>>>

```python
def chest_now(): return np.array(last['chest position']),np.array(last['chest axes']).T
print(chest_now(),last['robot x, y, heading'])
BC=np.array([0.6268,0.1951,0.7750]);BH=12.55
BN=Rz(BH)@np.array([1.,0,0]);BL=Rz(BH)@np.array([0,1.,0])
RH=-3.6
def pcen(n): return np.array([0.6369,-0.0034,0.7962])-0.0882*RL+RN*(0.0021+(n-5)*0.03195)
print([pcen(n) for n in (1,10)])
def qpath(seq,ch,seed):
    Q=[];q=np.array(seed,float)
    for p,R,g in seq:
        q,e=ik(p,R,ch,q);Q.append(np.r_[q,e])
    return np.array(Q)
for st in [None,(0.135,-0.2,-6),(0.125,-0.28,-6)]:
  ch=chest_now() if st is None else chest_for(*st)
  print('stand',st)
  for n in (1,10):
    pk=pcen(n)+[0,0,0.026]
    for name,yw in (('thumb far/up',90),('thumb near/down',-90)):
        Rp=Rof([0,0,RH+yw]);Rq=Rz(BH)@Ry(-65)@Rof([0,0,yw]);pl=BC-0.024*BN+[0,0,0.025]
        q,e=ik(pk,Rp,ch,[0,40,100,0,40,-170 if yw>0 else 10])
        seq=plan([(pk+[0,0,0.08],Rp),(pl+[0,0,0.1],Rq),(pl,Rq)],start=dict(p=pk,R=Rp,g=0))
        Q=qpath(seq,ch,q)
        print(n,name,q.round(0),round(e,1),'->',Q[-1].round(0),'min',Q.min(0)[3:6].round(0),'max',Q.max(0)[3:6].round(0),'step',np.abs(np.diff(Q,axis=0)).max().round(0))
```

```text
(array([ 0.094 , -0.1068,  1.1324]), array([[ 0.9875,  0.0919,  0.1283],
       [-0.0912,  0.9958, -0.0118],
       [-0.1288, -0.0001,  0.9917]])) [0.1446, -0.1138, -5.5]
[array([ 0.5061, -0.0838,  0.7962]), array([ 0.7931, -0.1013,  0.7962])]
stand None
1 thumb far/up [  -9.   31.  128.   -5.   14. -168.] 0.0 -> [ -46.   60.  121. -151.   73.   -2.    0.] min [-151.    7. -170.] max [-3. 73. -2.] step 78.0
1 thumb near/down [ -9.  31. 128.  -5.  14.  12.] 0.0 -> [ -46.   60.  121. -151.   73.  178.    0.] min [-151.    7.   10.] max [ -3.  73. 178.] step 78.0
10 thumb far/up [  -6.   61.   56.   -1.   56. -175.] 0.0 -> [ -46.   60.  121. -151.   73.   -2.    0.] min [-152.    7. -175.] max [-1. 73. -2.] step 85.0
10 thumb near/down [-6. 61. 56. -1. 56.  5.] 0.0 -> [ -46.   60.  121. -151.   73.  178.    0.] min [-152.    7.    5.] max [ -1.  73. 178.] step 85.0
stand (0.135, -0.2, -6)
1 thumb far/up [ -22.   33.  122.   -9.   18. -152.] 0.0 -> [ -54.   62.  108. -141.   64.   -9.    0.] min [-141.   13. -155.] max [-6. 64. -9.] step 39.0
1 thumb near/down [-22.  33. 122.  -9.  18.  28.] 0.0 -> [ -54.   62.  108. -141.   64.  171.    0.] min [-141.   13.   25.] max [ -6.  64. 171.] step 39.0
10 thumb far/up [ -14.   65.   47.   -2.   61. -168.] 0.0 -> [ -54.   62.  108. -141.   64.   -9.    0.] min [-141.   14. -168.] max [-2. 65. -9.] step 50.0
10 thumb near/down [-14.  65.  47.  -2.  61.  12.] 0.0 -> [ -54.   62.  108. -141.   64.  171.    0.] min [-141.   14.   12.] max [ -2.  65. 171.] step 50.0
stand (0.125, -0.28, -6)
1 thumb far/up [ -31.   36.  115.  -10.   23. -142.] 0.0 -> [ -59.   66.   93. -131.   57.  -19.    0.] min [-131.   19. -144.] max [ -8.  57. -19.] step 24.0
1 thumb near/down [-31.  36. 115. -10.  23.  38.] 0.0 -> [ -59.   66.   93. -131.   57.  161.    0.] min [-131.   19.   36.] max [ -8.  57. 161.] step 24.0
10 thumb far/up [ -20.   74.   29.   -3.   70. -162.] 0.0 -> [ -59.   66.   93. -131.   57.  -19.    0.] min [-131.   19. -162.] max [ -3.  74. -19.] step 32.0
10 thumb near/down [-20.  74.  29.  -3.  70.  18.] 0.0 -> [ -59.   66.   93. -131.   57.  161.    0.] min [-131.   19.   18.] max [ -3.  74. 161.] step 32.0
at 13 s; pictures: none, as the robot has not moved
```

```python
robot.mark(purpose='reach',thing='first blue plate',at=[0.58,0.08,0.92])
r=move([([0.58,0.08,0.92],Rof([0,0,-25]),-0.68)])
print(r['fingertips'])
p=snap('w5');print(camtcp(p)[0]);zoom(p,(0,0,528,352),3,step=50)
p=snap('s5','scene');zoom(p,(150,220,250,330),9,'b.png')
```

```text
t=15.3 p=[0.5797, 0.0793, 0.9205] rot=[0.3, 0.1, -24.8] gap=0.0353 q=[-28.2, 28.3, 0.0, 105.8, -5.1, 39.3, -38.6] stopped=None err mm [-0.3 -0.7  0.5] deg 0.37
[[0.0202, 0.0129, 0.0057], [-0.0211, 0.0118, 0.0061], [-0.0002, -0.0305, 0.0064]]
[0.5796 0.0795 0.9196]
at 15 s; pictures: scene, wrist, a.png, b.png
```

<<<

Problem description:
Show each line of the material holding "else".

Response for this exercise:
  ch=chest_now() if st is None else chest_for(*st)
        q,e=ik(pk,Rp,ch,[0,40,100,0,40,-170 if yw>0 else 10])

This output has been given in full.